Maria TuskenMaria Tusken, who has a yarn-making business, spoke out about a "cancel culture" controversy involving a fellow knitting influencer.
CBS News
Last year, Maria Tusken, who has a yarn-making business, TuskenKnits, was drawn into a scandal that embroiled the Instagram knitting community. It began when a fellow knitting influencer, Karen Templer, wrote a controversial blog post. On January 7, 2019, Templer, who is white, wrote in her blog about her excitement for an upcoming trip to India, saying that it was "like being offered a seat on a flight to Mars." Templer's post continued, "If I can go to India, I can do anything — I'm pretty sure."
The response was brutal. Commenters called out Templer for using "othering" language that fed into an imperialist mindset. The backlash unleashed against the blog post led members of the knitting community to open up about various experiences of racism. Templer apologized for her language, but Maria Tusken saw the criticism as unfair.
"Within a week or two, this was all anyone was talking about was how racist the knitting community was … And everyone was just falling over themselves to apologize for being white," Tusken explained. "And I felt really bad for Karen Templer. I didn't know her personally, but I saw the mob just converge upon her."
Sixteen days after Templar's blog post, Tusken released a YouTube video condemning the calling out of Templer. She said the community was being "hostile in the name of social justice."
"No one was defending her, no one was saying that this was wrong, that this wasn't her intent. And I felt like I had to do something because no one else was," Tusken said. But she underestimated the consequences.
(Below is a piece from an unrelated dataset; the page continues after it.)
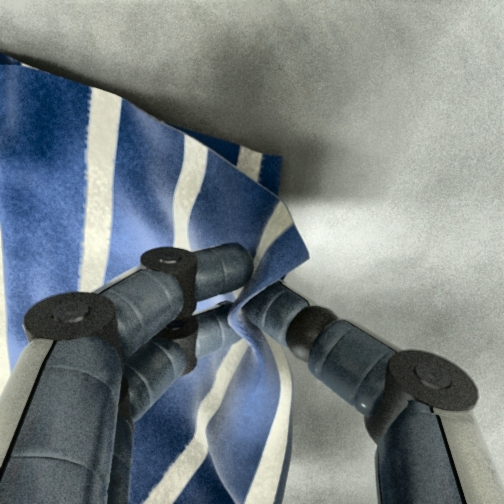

"I didn't understand at the time how actually trying to defend Karen Templer would affect me and my business," she said. "After a couple of days, these people online, the mob that went after Karen came after me."
Some who felt the knitting community needed to reckon with its racist tendencies pointed to her video as an example of "white fragility." Tusken began to receive messages denouncing her; she was called a Nazi and a white supremacist.
"It's the worst thing," she said. "Thousands of people who just hate you. It's hard to explain until you've been through it."
The negative attention took a toll on Tusken's business. She was unable to attract business collaborators or new customers and was losing followers on social media.
But in early 2020, Tusken decided to turn it around and embrace her newfound notoriety in the knitting world. She released a new collection of yarn called "Polarized Knits" that poked fun at political correctness and cancel culture, with products named after terminology she'd heard during the controversy: "Gaslight," "Virtue Signaling," "Othering," "Wrong-Think."
Tusken's new yarn collection began to attract attention and garnered support from fellow critics of the social justice movement. "Coming up with that yarn collection just gave me so much confidence," Tusken said. "I felt like I was being proactive and just trying to make light of what these people had done to me and to others."
Despite the challenges that followed, she isn't sorry she took her stand.
"I didn't apologize for anything, and I think that's what you have to do to fight this, because if you apologize like Karen Templer did, now she is sort of owned by them. So anything she does or says is subject to the mob," said Tusken. "...And because I didn't apologize, I can do what I want. I can run my business the way I want, and I'm not subject to them constantly calling me out and constantly having to apologize and try to explain myself."